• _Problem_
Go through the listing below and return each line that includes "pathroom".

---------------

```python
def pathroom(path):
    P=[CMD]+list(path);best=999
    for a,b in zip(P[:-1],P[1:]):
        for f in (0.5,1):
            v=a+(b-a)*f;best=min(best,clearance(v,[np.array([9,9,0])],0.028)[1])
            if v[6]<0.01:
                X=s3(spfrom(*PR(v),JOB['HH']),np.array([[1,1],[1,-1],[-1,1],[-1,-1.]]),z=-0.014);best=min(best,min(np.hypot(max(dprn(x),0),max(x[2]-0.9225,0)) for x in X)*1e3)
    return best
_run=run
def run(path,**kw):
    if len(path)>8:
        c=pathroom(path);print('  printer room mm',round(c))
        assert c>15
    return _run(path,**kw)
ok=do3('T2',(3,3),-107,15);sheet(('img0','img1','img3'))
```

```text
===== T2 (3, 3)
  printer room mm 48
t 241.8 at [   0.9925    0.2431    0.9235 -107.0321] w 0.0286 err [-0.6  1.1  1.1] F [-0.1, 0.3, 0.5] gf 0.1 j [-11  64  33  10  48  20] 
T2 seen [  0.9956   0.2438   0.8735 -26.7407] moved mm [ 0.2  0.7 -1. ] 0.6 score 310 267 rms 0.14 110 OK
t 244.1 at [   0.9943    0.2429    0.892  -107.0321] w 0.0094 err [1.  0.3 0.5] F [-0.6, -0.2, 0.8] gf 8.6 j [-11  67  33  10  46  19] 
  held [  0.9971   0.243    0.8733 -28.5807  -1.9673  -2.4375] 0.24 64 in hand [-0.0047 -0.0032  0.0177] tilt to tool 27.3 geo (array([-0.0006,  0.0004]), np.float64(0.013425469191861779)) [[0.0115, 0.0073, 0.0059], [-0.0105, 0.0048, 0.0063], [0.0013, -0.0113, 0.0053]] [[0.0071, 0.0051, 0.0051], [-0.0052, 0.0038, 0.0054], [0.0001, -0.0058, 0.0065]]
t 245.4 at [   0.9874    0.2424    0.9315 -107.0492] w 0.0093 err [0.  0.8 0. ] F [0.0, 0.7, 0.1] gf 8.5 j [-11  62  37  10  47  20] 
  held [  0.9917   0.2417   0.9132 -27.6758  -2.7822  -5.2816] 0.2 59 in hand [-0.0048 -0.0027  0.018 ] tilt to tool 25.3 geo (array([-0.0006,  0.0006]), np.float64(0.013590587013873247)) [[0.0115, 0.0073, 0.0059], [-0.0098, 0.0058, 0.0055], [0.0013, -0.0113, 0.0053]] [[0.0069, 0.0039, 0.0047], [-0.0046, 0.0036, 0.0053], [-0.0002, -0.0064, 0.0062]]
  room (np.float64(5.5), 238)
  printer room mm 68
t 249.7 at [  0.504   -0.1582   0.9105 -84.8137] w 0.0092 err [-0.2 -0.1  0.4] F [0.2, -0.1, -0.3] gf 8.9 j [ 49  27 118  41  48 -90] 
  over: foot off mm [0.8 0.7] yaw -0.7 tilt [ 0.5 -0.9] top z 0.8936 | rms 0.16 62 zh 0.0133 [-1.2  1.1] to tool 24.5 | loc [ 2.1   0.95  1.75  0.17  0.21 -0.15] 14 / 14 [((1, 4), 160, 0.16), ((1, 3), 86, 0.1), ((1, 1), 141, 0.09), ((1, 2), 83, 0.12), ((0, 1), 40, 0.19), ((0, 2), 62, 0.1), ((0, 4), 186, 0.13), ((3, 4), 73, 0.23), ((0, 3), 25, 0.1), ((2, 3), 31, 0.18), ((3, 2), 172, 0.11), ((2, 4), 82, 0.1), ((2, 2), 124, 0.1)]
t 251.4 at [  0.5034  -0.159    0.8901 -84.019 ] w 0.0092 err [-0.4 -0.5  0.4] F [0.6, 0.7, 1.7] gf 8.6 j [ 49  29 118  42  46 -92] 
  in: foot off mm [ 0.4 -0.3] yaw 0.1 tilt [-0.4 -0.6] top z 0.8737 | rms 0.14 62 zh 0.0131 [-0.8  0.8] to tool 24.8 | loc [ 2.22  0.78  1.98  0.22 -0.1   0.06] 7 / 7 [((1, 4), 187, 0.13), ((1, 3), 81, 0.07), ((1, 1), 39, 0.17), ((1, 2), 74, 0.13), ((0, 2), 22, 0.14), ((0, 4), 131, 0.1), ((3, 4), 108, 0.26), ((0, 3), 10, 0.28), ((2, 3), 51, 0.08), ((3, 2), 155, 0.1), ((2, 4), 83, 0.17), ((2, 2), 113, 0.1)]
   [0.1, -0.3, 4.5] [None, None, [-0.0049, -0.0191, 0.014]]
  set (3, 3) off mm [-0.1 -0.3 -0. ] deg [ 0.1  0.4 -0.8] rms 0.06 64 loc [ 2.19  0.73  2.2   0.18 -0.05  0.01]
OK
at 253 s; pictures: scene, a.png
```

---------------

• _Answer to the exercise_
def pathroom(path):
        c=pathroom(path);print('  printer room mm',round(c))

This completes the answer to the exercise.